US 12,308,922 B2
Reinforcement learning machine learning-assisted beam pair selection for handover in radio access networks
Sebastian Thalanany, Kildeer, IL (US); Narothum Saxena, Hoffman Estates, IL (US); and Michael S. Irizarry, Barrington Hills, IL (US)
Assigned to United States Cellular Corporation, Chicago, IL (US)
Filed by United States Cellular Corporation, Chicago, IL (US)
Filed on Dec. 30, 2022, as Appl. No. 18/091,557.
Prior Publication US 2024/0223256 A1, Jul. 4, 2024
Int. Cl. H04B 7/06 (2006.01); H04W 72/044 (2023.01); H04W 72/0457 (2023.01); H04W 72/50 (2023.01)

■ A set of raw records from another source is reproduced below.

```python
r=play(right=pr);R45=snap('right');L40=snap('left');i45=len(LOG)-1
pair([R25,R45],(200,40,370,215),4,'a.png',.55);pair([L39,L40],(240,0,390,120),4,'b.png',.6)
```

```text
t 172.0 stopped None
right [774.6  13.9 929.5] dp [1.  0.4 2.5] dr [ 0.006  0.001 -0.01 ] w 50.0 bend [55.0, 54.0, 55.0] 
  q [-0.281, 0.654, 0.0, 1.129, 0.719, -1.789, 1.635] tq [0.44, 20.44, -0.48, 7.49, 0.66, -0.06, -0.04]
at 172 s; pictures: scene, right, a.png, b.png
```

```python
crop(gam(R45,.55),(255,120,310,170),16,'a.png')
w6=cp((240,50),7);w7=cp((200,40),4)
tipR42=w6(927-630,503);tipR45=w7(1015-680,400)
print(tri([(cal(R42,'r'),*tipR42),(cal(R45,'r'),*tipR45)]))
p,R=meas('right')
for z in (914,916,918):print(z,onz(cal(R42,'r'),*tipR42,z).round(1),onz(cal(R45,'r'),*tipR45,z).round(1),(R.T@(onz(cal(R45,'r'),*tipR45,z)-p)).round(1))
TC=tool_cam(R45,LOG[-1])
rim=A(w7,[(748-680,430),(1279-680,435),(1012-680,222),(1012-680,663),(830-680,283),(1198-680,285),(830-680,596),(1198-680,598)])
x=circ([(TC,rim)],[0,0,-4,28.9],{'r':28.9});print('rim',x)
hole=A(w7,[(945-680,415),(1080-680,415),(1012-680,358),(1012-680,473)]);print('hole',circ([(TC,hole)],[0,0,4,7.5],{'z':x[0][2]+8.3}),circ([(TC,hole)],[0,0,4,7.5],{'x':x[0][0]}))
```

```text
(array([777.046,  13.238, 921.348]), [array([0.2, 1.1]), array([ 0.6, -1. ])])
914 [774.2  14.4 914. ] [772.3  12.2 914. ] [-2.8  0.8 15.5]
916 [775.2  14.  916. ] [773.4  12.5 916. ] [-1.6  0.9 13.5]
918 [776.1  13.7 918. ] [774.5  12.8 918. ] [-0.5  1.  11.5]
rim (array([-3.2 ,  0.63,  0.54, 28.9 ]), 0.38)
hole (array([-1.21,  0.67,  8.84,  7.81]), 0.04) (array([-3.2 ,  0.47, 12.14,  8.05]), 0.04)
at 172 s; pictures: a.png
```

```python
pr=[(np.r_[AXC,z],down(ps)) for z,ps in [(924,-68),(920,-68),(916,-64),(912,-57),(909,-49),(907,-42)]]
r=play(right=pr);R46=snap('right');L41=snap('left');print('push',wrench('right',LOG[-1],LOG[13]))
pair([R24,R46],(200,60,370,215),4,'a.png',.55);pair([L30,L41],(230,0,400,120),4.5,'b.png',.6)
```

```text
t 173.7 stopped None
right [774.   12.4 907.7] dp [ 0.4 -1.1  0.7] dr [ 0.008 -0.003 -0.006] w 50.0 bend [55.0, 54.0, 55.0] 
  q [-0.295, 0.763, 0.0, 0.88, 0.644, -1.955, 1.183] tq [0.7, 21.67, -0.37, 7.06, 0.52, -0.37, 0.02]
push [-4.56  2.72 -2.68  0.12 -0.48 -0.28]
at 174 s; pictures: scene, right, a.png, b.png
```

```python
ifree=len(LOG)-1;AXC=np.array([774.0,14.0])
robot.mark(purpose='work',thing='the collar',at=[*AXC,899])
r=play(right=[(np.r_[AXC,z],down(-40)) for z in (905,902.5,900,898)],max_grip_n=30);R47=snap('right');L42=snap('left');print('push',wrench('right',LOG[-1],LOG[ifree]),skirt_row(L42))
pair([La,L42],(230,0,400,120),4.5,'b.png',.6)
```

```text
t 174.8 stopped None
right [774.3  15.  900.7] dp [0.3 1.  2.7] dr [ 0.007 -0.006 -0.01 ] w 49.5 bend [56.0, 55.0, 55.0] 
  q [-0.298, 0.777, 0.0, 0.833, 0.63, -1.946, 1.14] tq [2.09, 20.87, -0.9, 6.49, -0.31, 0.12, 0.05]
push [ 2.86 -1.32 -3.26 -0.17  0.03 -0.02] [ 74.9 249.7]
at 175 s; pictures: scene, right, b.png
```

CPC H04B 7/0639 (2013.01) [H04W 72/0457 (2023.01); H04W 72/046 (2013.01); H04W 72/535 (2023.01)] 20 Claims
OG exemplary drawing
 
1. A method carried out over a mobile wireless network for performing beam pair (BP) and end-to-end (E2E) network slice selection for supporting an invoked service on a mobile equipment (ME), the method comprising:
establishing an initial BP with a radio access network (RAN) node, using an available link policy, enabling communicating a request to the RAN node including an indication of a desired service level for a service invoked on the ME;
updating, in accordance with the indication of a desired service level, a link policy and an E2E network slice policy by performing a reinforcement learning, wherein the link policy is used to select a BP for the ME for a given ME mobility pattern, and wherein the E2E network slice policy is used to select an E2E network slice for the desired service level for the service invoked on the ME; and
selecting an E2E network slice including a target BP selected according to the link policy, to support the service invoked by the ME.